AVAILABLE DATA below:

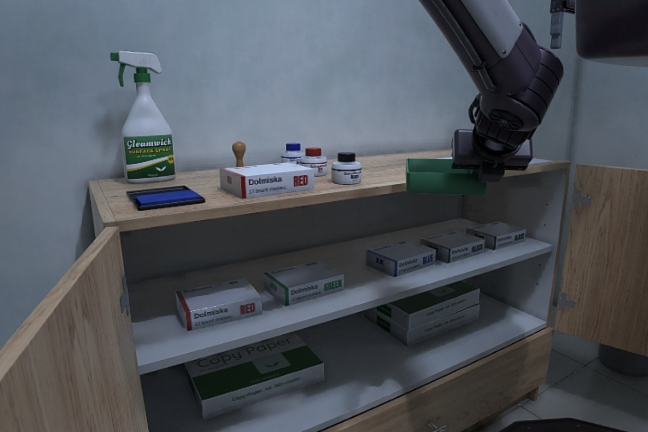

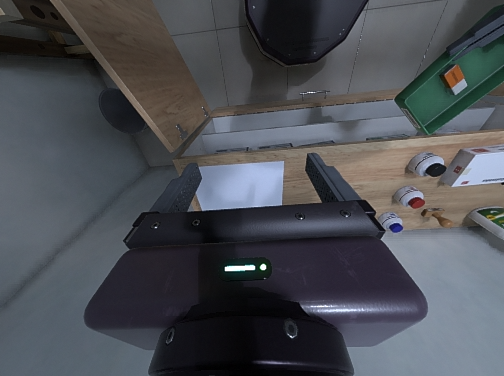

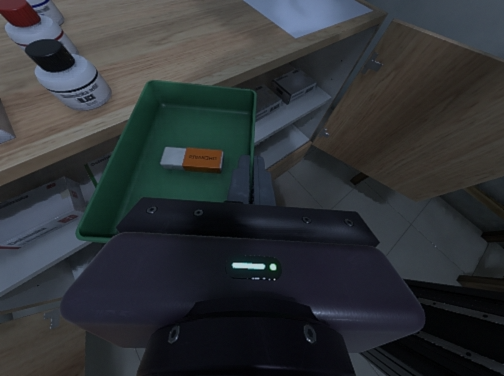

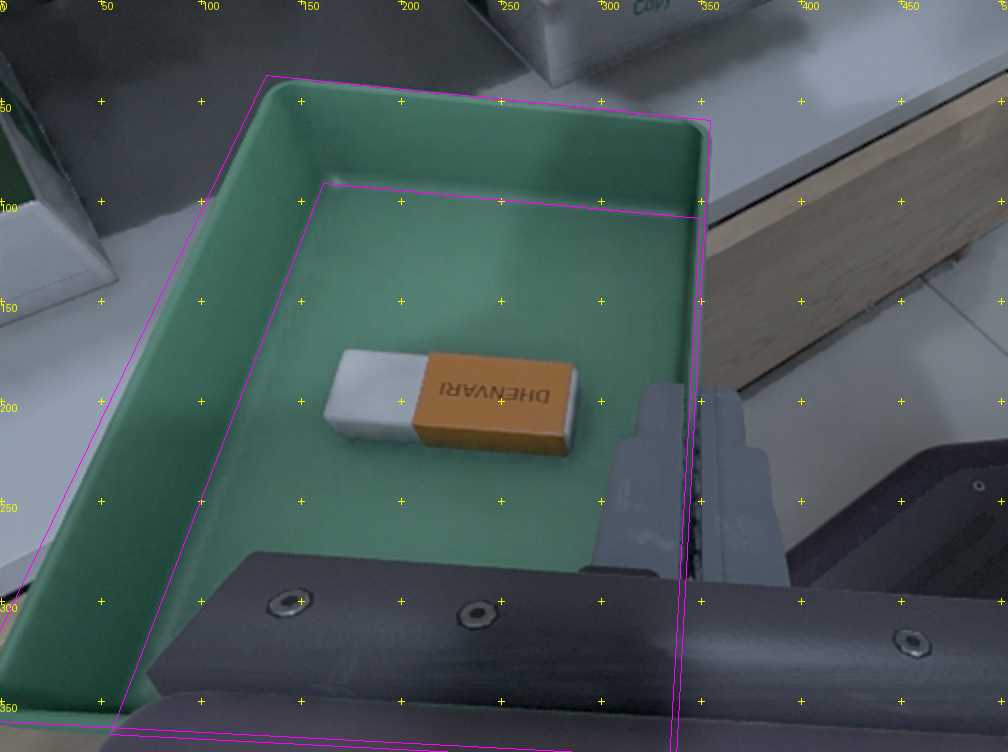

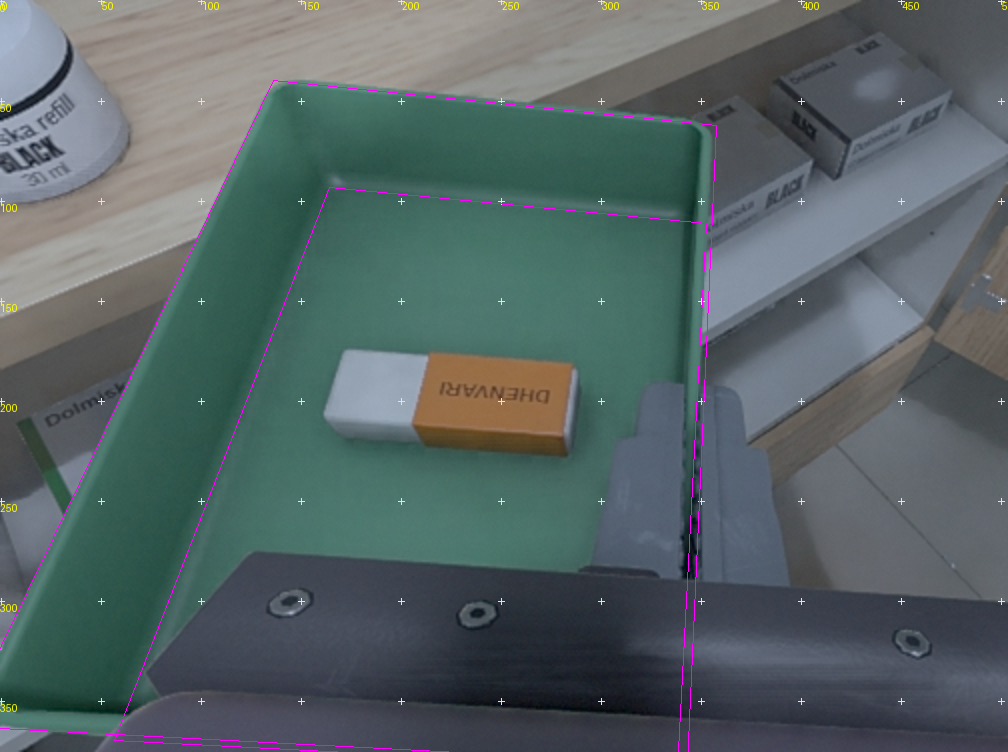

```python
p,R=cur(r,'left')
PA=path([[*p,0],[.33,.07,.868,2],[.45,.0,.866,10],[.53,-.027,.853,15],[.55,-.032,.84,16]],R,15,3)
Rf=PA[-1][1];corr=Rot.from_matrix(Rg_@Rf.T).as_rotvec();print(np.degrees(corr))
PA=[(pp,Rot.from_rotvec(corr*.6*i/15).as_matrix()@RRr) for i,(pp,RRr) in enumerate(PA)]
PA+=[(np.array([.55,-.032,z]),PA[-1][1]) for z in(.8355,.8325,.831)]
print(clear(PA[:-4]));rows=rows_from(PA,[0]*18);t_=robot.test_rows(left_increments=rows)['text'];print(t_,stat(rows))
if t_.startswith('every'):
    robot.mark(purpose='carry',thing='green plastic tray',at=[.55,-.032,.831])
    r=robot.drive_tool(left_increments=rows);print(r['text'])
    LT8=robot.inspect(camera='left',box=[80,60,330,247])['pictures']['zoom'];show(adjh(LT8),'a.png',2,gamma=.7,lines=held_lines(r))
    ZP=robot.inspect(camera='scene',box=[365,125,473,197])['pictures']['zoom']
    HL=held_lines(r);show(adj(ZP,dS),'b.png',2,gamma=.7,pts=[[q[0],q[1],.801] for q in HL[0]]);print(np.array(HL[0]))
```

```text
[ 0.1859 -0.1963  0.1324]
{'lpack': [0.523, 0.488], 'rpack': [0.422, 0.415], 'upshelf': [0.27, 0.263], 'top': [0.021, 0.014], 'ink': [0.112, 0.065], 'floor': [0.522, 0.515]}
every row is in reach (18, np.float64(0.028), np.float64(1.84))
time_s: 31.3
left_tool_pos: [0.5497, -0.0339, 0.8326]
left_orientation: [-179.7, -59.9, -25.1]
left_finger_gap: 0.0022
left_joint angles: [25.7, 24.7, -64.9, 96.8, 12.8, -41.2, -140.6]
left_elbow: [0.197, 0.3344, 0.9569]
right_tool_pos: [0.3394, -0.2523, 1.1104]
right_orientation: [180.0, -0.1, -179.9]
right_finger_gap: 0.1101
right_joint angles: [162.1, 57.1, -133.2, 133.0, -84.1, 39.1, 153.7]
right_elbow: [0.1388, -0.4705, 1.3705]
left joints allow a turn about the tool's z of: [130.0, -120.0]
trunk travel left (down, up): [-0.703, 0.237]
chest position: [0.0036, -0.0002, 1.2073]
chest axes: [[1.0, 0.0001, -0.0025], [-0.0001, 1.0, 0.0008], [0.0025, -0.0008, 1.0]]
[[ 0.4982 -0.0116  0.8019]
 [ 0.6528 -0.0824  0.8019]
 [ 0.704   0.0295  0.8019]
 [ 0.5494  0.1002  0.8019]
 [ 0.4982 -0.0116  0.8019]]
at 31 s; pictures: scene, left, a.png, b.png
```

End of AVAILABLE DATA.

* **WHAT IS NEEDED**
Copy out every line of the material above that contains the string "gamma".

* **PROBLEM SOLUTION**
    LT8=robot.inspect(camera='left',box=[80,60,330,247])['pictures']['zoom'];show(adjh(LT8),'a.png',2,gamma=.7,lines=held_lines(r))
    HL=held_lines(r);show(adj(ZP,dS),'b.png',2,gamma=.7,pts=[[q[0],q[1],.801] for q in HL[0]]);print(np.array(HL[0]))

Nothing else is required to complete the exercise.